I couldn’t find anything in the standard that forbids a CancelReject with OrdStatus=Canceled as reply for a CancelReplaceRequest.

Is there a diagram available that describes valid order state transitions?
I’m only aware of the order state change matrices in volume 4, but it’s stated that it does not describe all valid scenarios.

For me the reject with state canceled make sense. Why else do we need OrdStatus in the reject if the state can not change with a reject?

Regards
Oliver

Hi Hanno,

we are trying to emulate a change request with a delete/add transaction for exchanges that do not support a change. The intermediate status canceled (after the delete reply) is not send to the client. As long as the following add transactions succeeds :slight_smile: the client does not see any difference to a normal change transaction. From the client point of view it’s only one order. Also a CumQty>0 before the change will remain the same after the emulated change. OrderID will change but that could be even the case for real cancel replace request.

It think many FIX users may not expect a change reject with status canceled, but since it’s undefined one could argue that it is compliant to the standard.

Regards
Oliver

Hi Oliver,
In general, you cannot expect the spec to define everything that is forbidden. It also cannot cover all flavors of what is allowed. The order state model and the flow of messages are two different things. OrderCancelReject has OrdStatus to convey the final order state in which it was cancelled. For example it could be New, Partially Filled or Filled (see Volume 4 scenarios B.1.a-c). Your order could be filled as you submit the request. In that sense I am contradicting my previous post that you must NOT change the status. If the modification request encounters an order that has already been cancelled (e.g. by Market Operations), you might even report back OrdStatus=Cancelled. It would not happen at our exchange because cancelled orders are immediately removed, i.e. the rejection would say “order not found”. In your case however, the request itself is the cause of the cancellation. The order status is changed temporarily as part of the modification, i.e. from X to Cancelled and back to X if it succeeds. The modification fails half-way so that I would expect the order status to go back to X, You would like to report back the intermediate state of the order which I disagree with. The consequence of the failure of the modification half-way is that the user must be told that the order is no longer available. This is an unsolicited cancellation and the ExecutionReport is the message to use for that.
You are faced with an atomic FIX modification message that has to be mapped to a non-atomic legacy system modification. The problem will not go away so the question is how much of that you make visible to the FIX user. The fact that this issue has made it into the forum shows that not everybody is on the same page regarding the answer. I still believe the standard FIX use will more easily digest a rejected modification followed by an unsolicited cancel.
What about my question from my previous post?
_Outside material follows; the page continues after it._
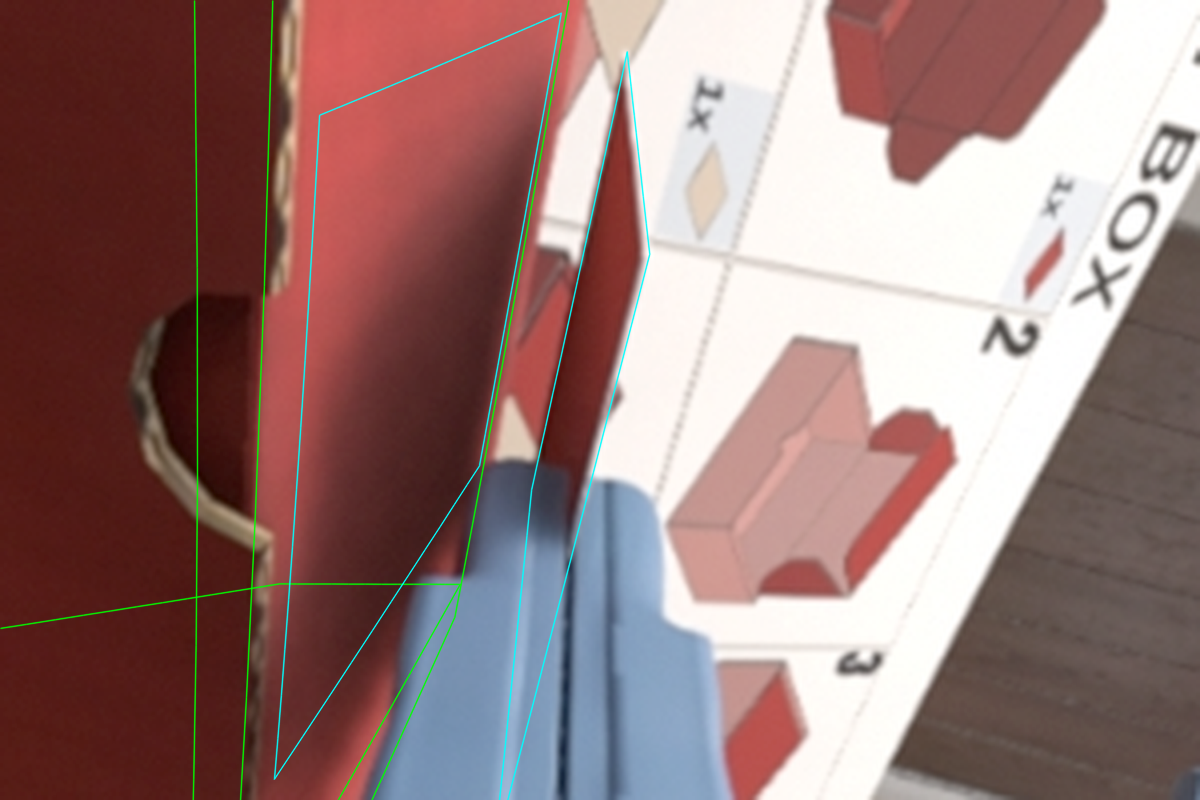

I asked if the “new” order maintains a status “Partially Filled” with CumQty>0, does it have the same OrderID value or a new one? If the new order always comes with CumQty=0, i.e. total order qty and previous fills are not transferred to the new order, then we have a different issue related to a successful modification.
Regards,
Hanno.

Hello Hanno,

I couldn’t find anything in the standard that forbids a CancelReject with OrdStatus=Canceled as reply for a CancelReplaceRequest.

Is there a diagram available that describes valid order state transitions?
I’m only aware of the order state change matrices in volume 4, but it’s stated that it does not describe all valid scenarios.

For me the reject with state canceled make sense. Why else do we need OrdStatus in the reject if the state can not change with a reject?